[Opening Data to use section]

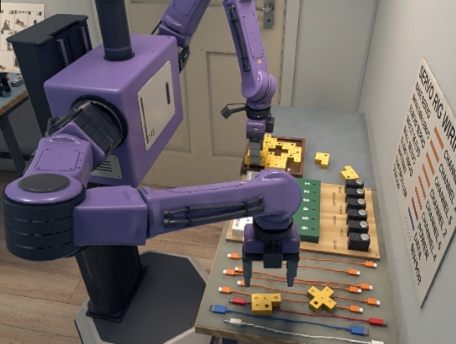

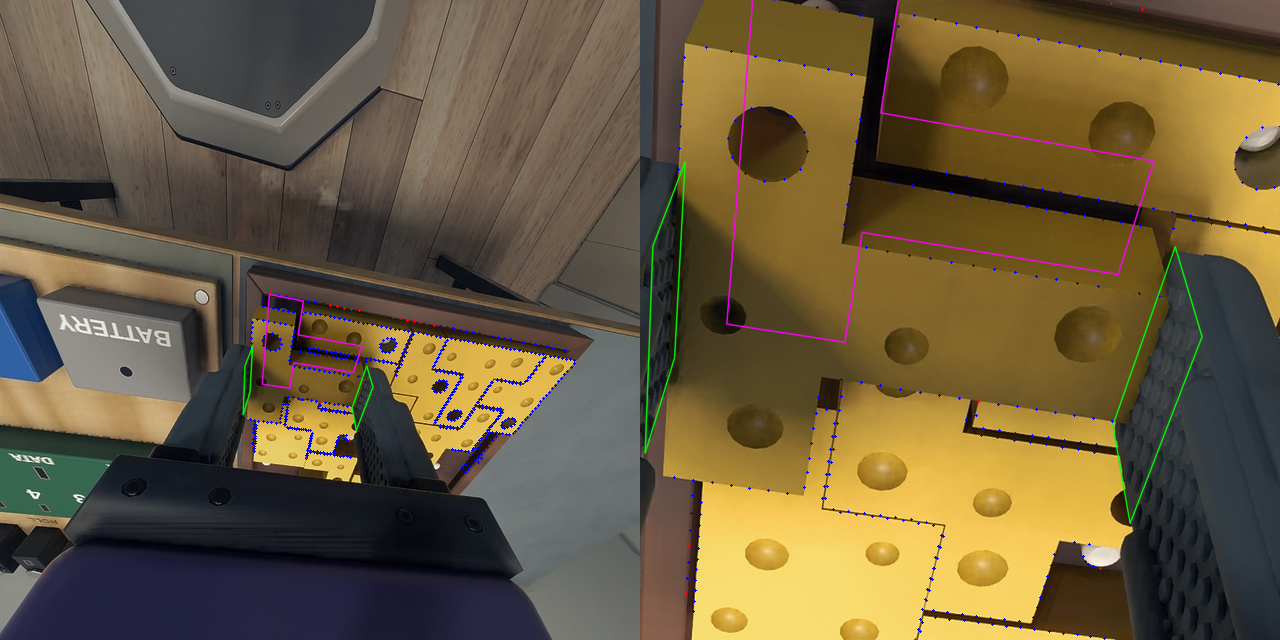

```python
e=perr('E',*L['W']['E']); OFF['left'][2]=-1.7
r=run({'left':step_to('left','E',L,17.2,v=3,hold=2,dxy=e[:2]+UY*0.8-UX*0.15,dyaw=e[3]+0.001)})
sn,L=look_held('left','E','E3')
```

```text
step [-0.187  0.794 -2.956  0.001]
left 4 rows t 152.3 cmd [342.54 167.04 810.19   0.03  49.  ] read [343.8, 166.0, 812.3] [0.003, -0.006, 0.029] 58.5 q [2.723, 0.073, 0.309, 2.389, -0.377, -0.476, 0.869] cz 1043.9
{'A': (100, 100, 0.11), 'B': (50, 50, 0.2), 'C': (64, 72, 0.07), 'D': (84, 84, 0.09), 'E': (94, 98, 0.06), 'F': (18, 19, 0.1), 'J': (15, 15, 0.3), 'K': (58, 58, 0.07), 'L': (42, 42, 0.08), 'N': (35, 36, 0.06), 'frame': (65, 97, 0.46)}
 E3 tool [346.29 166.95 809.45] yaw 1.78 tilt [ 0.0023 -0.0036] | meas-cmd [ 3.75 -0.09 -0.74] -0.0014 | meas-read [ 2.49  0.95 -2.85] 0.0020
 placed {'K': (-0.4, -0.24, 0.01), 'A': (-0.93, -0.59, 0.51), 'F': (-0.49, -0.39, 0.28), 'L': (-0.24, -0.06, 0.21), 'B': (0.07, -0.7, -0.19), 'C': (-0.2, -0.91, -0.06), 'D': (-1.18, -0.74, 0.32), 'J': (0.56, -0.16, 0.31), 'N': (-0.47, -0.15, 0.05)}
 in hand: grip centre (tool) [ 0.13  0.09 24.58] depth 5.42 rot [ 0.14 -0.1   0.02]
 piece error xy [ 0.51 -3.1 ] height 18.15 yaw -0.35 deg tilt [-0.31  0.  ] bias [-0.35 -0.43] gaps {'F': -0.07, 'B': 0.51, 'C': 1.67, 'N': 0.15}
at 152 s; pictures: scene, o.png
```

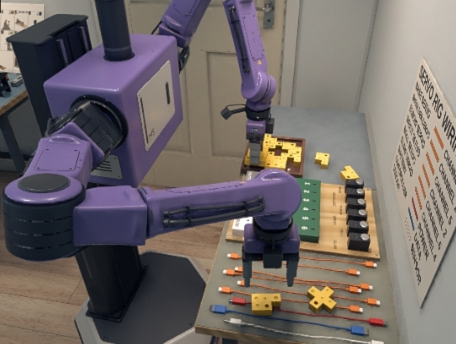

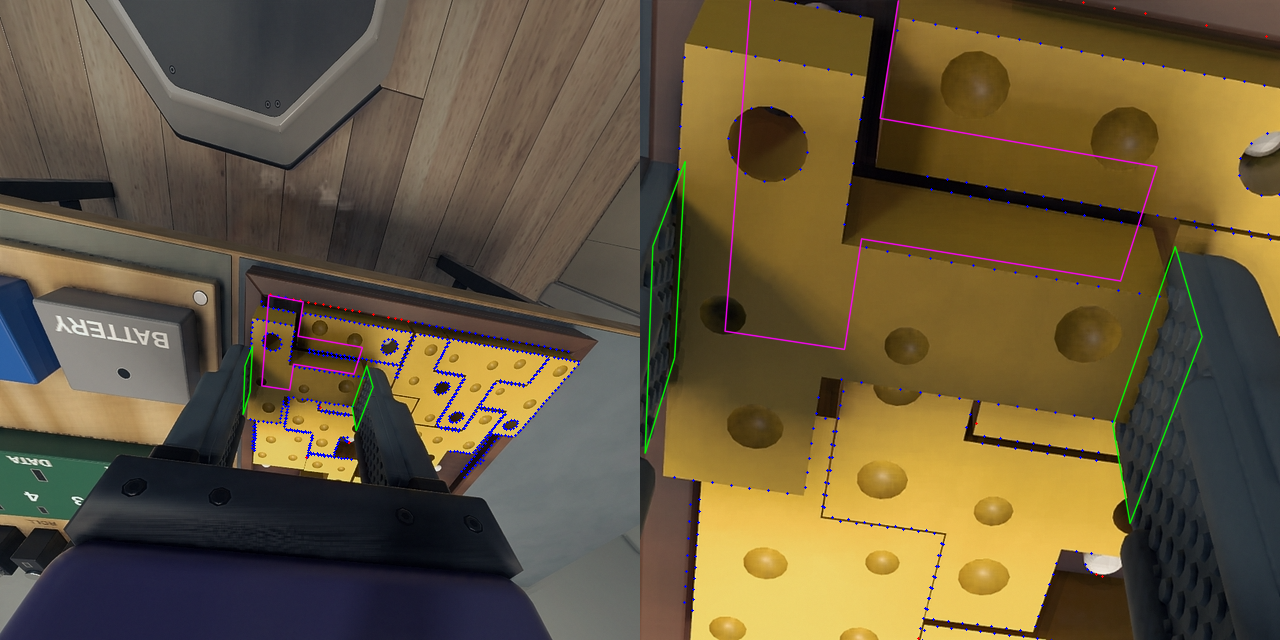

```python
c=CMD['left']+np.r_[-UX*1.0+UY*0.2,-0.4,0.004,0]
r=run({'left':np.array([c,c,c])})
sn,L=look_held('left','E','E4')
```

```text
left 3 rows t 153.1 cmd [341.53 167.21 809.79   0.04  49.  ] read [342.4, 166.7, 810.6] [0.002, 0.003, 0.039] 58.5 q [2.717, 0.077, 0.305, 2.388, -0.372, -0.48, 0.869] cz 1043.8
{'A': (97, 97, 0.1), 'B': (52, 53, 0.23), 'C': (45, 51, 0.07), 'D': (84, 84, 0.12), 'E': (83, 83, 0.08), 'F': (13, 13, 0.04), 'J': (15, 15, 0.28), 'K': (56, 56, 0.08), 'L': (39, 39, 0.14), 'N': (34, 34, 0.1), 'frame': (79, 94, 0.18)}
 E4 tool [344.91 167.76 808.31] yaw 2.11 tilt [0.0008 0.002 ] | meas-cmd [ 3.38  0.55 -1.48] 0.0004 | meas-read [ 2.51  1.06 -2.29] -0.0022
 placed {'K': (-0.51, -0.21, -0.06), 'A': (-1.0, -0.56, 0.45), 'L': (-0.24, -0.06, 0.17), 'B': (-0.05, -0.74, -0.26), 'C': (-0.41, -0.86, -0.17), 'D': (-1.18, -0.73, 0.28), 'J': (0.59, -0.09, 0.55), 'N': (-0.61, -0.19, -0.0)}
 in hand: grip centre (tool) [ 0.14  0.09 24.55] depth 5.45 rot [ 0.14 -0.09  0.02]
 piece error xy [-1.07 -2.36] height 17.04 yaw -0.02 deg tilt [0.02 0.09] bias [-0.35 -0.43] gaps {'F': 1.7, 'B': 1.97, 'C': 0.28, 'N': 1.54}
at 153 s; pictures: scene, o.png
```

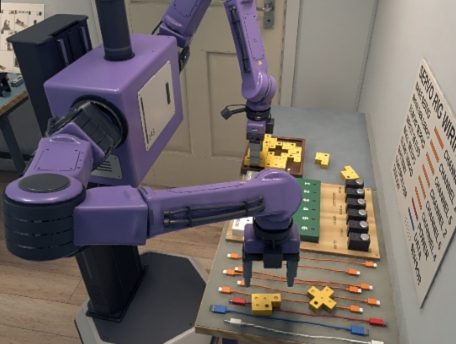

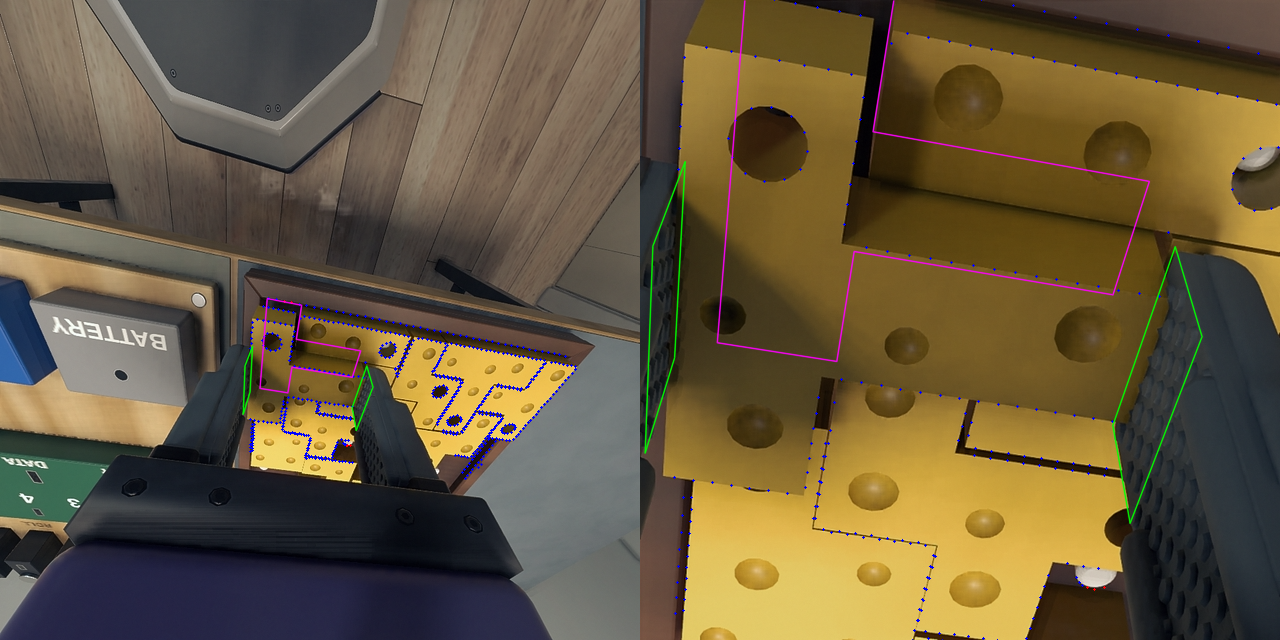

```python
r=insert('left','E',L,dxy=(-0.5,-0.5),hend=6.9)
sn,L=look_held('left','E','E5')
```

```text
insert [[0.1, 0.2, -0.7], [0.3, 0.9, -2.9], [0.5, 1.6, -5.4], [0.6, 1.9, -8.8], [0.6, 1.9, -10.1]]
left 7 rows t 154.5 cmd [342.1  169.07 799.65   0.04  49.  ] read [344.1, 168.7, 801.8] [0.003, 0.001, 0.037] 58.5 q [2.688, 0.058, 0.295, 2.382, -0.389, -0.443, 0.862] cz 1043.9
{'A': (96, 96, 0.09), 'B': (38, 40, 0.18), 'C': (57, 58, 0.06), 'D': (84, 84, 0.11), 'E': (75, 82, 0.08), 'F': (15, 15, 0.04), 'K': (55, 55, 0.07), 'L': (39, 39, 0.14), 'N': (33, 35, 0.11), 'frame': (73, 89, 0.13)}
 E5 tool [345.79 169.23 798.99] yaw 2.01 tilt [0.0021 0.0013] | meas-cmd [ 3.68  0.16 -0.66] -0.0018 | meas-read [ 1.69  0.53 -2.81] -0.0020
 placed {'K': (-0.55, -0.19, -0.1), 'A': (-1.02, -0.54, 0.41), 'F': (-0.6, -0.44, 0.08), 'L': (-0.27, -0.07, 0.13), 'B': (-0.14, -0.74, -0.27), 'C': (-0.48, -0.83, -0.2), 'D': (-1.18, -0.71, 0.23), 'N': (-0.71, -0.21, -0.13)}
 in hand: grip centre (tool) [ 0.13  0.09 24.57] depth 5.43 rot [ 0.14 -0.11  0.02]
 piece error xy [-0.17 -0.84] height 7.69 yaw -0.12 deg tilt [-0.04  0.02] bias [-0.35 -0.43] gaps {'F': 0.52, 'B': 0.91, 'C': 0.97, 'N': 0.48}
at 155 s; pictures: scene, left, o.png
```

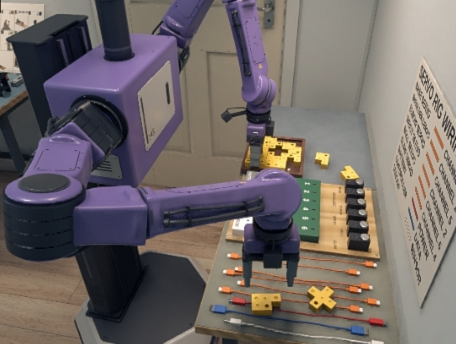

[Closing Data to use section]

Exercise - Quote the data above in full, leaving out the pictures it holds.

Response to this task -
```python
e=perr('E',*L['W']['E']); OFF['left'][2]=-1.7
r=run({'left':step_to('left','E',L,17.2,v=3,hold=2,dxy=e[:2]+UY*0.8-UX*0.15,dyaw=e[3]+0.001)})
sn,L=look_held('left','E','E3')
```

```text
step [-0.187  0.794 -2.956  0.001]
left 4 rows t 152.3 cmd [342.54 167.04 810.19   0.03  49.  ] read [343.8, 166.0, 812.3] [0.003, -0.006, 0.029] 58.5 q [2.723, 0.073, 0.309, 2.389, -0.377, -0.476, 0.869] cz 1043.9
{'A': (100, 100, 0.11), 'B': (50, 50, 0.2), 'C': (64, 72, 0.07), 'D': (84, 84, 0.09), 'E': (94, 98, 0.06), 'F': (18, 19, 0.1), 'J': (15, 15, 0.3), 'K': (58, 58, 0.07), 'L': (42, 42, 0.08), 'N': (35, 36, 0.06), 'frame': (65, 97, 0.46)}
 E3 tool [346.29 166.95 809.45] yaw 1.78 tilt [ 0.0023 -0.0036] | meas-cmd [ 3.75 -0.09 -0.74] -0.0014 | meas-read [ 2.49  0.95 -2.85] 0.0020
 placed {'K': (-0.4, -0.24, 0.01), 'A': (-0.93, -0.59, 0.51), 'F': (-0.49, -0.39, 0.28), 'L': (-0.24, -0.06, 0.21), 'B': (0.07, -0.7, -0.19), 'C': (-0.2, -0.91, -0.06), 'D': (-1.18, -0.74, 0.32), 'J': (0.56, -0.16, 0.31), 'N': (-0.47, -0.15, 0.05)}
 in hand: grip centre (tool) [ 0.13  0.09 24.58] depth 5.42 rot [ 0.14 -0.1   0.02]
 piece error xy [ 0.51 -3.1 ] height 18.15 yaw -0.35 deg tilt [-0.31  0.  ] bias [-0.35 -0.43] gaps {'F': -0.07, 'B': 0.51, 'C': 1.67, 'N': 0.15}
at 152 s; pictures: scene, o.png
```



```python
c=CMD['left']+np.r_[-UX*1.0+UY*0.2,-0.4,0.004,0]
r=run({'left':np.array([c,c,c])})
sn,L=look_held('left','E','E4')
```

```text
left 3 rows t 153.1 cmd [341.53 167.21 809.79   0.04  49.  ] read [342.4, 166.7, 810.6] [0.002, 0.003, 0.039] 58.5 q [2.717, 0.077, 0.305, 2.388, -0.372, -0.48, 0.869] cz 1043.8
{'A': (97, 97, 0.1), 'B': (52, 53, 0.23), 'C': (45, 51, 0.07), 'D': (84, 84, 0.12), 'E': (83, 83, 0.08), 'F': (13, 13, 0.04), 'J': (15, 15, 0.28), 'K': (56, 56, 0.08), 'L': (39, 39, 0.14), 'N': (34, 34, 0.1), 'frame': (79, 94, 0.18)}
 E4 tool [344.91 167.76 808.31] yaw 2.11 tilt [0.0008 0.002 ] | meas-cmd [ 3.38  0.55 -1.48] 0.0004 | meas-read [ 2.51  1.06 -2.29] -0.0022
 placed {'K': (-0.51, -0.21, -0.06), 'A': (-1.0, -0.56, 0.45), 'L': (-0.24, -0.06, 0.17), 'B': (-0.05, -0.74, -0.26), 'C': (-0.41, -0.86, -0.17), 'D': (-1.18, -0.73, 0.28), 'J': (0.59, -0.09, 0.55), 'N': (-0.61, -0.19, -0.0)}
 in hand: grip centre (tool) [ 0.14  0.09 24.55] depth 5.45 rot [ 0.14 -0.09  0.02]
 piece error xy [-1.07 -2.36] height 17.04 yaw -0.02 deg tilt [0.02 0.09] bias [-0.35 -0.43] gaps {'F': 1.7, 'B': 1.97, 'C': 0.28, 'N': 1.54}
at 153 s; pictures: scene, o.png
```



```python
r=insert('left','E',L,dxy=(-0.5,-0.5),hend=6.9)
sn,L=look_held('left','E','E5')
```

```text
insert [[0.1, 0.2, -0.7], [0.3, 0.9, -2.9], [0.5, 1.6, -5.4], [0.6, 1.9, -8.8], [0.6, 1.9, -10.1]]
left 7 rows t 154.5 cmd [342.1  169.07 799.65   0.04  49.  ] read [344.1, 168.7, 801.8] [0.003, 0.001, 0.037] 58.5 q [2.688, 0.058, 0.295, 2.382, -0.389, -0.443, 0.862] cz 1043.9
{'A': (96, 96, 0.09), 'B': (38, 40, 0.18), 'C': (57, 58, 0.06), 'D': (84, 84, 0.11), 'E': (75, 82, 0.08), 'F': (15, 15, 0.04), 'K': (55, 55, 0.07), 'L': (39, 39, 0.14), 'N': (33, 35, 0.11), 'frame': (73, 89, 0.13)}
 E5 tool [345.79 169.23 798.99] yaw 2.01 tilt [0.0021 0.0013] | meas-cmd [ 3.68  0.16 -0.66] -0.0018 | meas-read [ 1.69  0.53 -2.81] -0.0020
 placed {'K': (-0.55, -0.19, -0.1), 'A': (-1.02, -0.54, 0.41), 'F': (-0.6, -0.44, 0.08), 'L': (-0.27, -0.07, 0.13), 'B': (-0.14, -0.74, -0.27), 'C': (-0.48, -0.83, -0.2), 'D': (-1.18, -0.71, 0.23), 'N': (-0.71, -0.21, -0.13)}
 in hand: grip centre (tool) [ 0.13  0.09 24.57] depth 5.43 rot [ 0.14 -0.11  0.02]
 piece error xy [-0.17 -0.84] height 7.69 yaw -0.12 deg tilt [-0.04  0.02] bias [-0.35 -0.43] gaps {'F': 0.52, 'B': 0.91, 'C': 0.97, 'N': 0.48}
at 155 s; pictures: scene, left, o.png
```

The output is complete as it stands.